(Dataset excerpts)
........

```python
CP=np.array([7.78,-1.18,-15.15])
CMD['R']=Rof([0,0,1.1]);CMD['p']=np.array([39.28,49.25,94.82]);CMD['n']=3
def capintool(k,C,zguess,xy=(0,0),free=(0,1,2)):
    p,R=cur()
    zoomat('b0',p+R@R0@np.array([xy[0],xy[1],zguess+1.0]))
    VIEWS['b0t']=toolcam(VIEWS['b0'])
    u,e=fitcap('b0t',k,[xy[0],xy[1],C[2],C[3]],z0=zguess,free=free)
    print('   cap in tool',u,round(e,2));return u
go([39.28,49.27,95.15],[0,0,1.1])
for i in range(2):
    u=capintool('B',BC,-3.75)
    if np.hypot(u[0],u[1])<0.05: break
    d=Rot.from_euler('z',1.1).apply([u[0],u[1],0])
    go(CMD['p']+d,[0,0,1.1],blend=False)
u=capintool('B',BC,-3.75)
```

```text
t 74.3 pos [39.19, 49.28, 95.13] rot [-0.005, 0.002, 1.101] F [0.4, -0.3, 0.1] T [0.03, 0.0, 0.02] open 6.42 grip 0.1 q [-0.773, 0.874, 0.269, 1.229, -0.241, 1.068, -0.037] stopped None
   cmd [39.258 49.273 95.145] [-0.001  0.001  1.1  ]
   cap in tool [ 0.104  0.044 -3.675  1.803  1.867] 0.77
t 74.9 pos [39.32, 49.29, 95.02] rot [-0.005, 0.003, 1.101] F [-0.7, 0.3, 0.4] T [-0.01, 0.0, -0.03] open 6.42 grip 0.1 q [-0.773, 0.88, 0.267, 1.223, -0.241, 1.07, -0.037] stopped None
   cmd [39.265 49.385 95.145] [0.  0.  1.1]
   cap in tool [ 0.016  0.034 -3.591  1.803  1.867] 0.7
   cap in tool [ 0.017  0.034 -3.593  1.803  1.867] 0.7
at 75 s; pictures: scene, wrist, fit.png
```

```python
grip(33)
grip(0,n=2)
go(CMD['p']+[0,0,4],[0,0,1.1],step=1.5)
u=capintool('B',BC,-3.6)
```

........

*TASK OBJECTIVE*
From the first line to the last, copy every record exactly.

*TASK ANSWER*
```python
CP=np.array([7.78,-1.18,-15.15])
CMD['R']=Rof([0,0,1.1]);CMD['p']=np.array([39.28,49.25,94.82]);CMD['n']=3
def capintool(k,C,zguess,xy=(0,0),free=(0,1,2)):
    p,R=cur()
    zoomat('b0',p+R@R0@np.array([xy[0],xy[1],zguess+1.0]))
    VIEWS['b0t']=toolcam(VIEWS['b0'])
    u,e=fitcap('b0t',k,[xy[0],xy[1],C[2],C[3]],z0=zguess,free=free)
    print('   cap in tool',u,round(e,2));return u
go([39.28,49.27,95.15],[0,0,1.1])
for i in range(2):
    u=capintool('B',BC,-3.75)
    if np.hypot(u[0],u[1])<0.05: break
    d=Rot.from_euler('z',1.1).apply([u[0],u[1],0])
    go(CMD['p']+d,[0,0,1.1],blend=False)
u=capintool('B',BC,-3.75)
```

```text
t 74.3 pos [39.19, 49.28, 95.13] rot [-0.005, 0.002, 1.101] F [0.4, -0.3, 0.1] T [0.03, 0.0, 0.02] open 6.42 grip 0.1 q [-0.773, 0.874, 0.269, 1.229, -0.241, 1.068, -0.037] stopped None
   cmd [39.258 49.273 95.145] [-0.001  0.001  1.1  ]
   cap in tool [ 0.104  0.044 -3.675  1.803  1.867] 0.77
t 74.9 pos [39.32, 49.29, 95.02] rot [-0.005, 0.003, 1.101] F [-0.7, 0.3, 0.4] T [-0.01, 0.0, -0.03] open 6.42 grip 0.1 q [-0.773, 0.88, 0.267, 1.223, -0.241, 1.07, -0.037] stopped None
   cmd [39.265 49.385 95.145] [0.  0.  1.1]
   cap in tool [ 0.016  0.034 -3.591  1.803  1.867] 0.7
   cap in tool [ 0.017  0.034 -3.593  1.803  1.867] 0.7
at 75 s; pictures: scene, wrist, fit.png
```

```python
grip(33)
grip(0,n=2)
go(CMD['p']+[0,0,4],[0,0,1.1],step=1.5)
u=capintool('B',BC,-3.6)
```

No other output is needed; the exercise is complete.